Two of my patients some time ago were men in their 40’s, married faithfully, each with a couple of adored children.  Both men were coming to therapy because of panic attacks – terrifying moments of helplessness and confusion, feelings so painful that neither man could really find the words to describe what happened to them at these times.

Each of these men were up against extremely stressful circumstances:  one man was facing serious financial troubles with his business; the other had learned that his wife had a difficult health issue that she would need to address.  It wasn’t hard to understand their fear, their dismay.  Yet at first glance, these men seemed to have all the strength they might need to face their challenges: intelligence, the love and support of significant others, considerable talents, and many previous achievements and successes.  Both men were going ahead and doing what they needed to do.  But neither could stop the force with which they would suddenly, with little warning, find themselves in the grip of panic episodes so intense that they feared they might be losing their mind.

What these men, and many other men and women I’ve known, had in common was that they were taught, pretty much starting in the cradle, that feelings of distress, of any kind, were not worth having.  They were taught, by the way they were responded to by their parents, that to be afraid, or sad, disappointed, hurt – feelings like that were just a waste of time.  Don’t feel sorry for yourself, it’s nothing, don’t be ridiculous – cheer up, forget about it; those were the more benign kinds of responses they got when they were seeking comfort and understanding.  Others I’ve talked to tell me that they would get yelled at, or hit, if they were upset.  One man recalled that every childhood picture showing him smiling was taken just after his father had smacked him in the face, for not smiling.

Obviously, parents want their children to learn to be strong, have a thick skin, be able to handle themselves, because parents want their children to grow up to succeed in the competitive adult world.  But too often, parents want to dismiss the difficult, painful feelings their children have, because many parents are overworked, too stressed, and too tired to have the patience and take the time to calmly and sensitively tune in to what their children are feeling. 

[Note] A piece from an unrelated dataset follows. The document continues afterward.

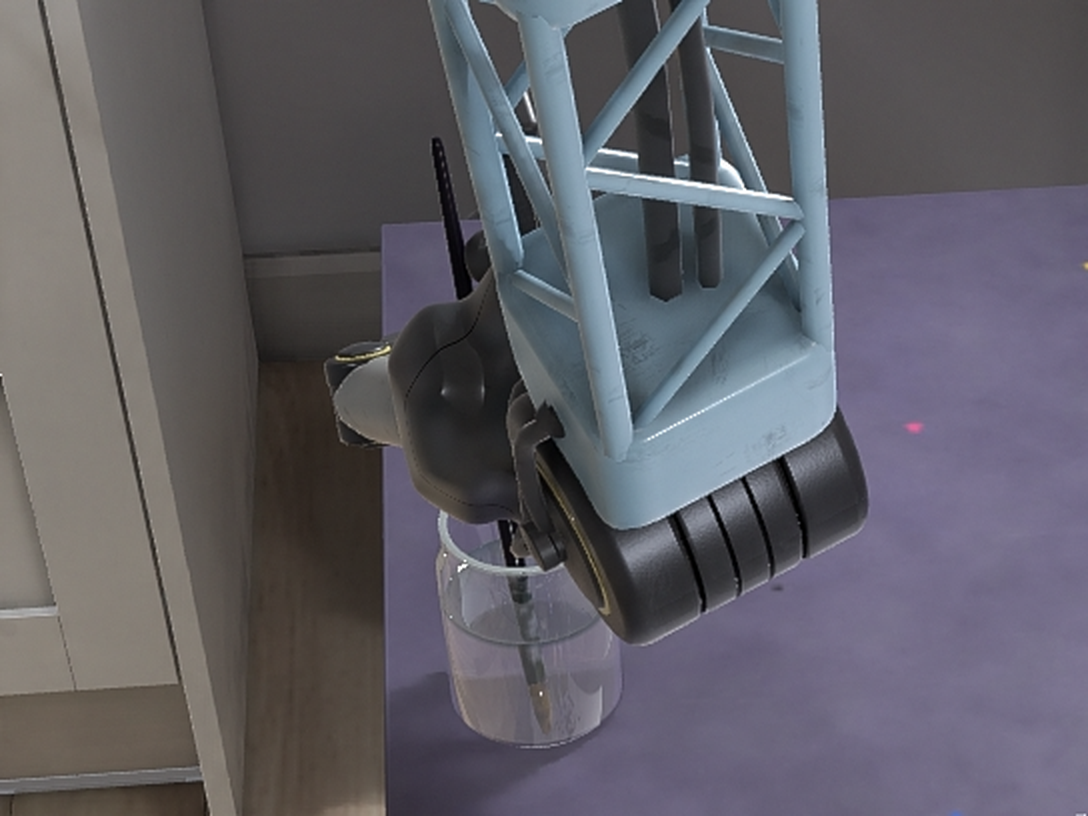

If we as parents are not dealing with our own troubles – avoiding them by drinking too much, for example, or zoning out in front of the television night after night - then we are not teaching our children how to understand and express their feelings, because we are finding it preferable to be numb.  In essence, we end up telling our children that we love them when they don’t bother us with their troubles – and that they can expect withdrawal from us if they aren’t burying their feelings and making things easy for us.

When you learn to minimize your own feelings and needs, and to adopt a stance of always being “fine,” because that’s what your parents rewarded, or because it made you feel superior to your whiney sister, or because it made your anxious, depressed parent feel better, you have learned not to take care of yourself.  The contempt and dismissiveness you’ve learned to feel toward your own vulnerability keeps you from tuning in to what you feel, what you really need and want.  When all the suppressed and warded off feelings reach a boiling point, they break through the walls of denial, and hit the fan, wreaking panicky havoc.

Life is always going to be presenting us with problems, including some that are frightening and overwhelming.  We will, every one of us, have to face painful situations, no matter how much you may think you’ve got it all under control.  Contempt and impatience for your own feelings, and for those of your spouse and children, are not effective coping mechanisms.  What that’s really about is fear – fear of feelings.  Feelings are what make us alive – and being able to stay open to the full range of our feelings is a way toward realizing the fullness of the human potential – for growth, for health, for life.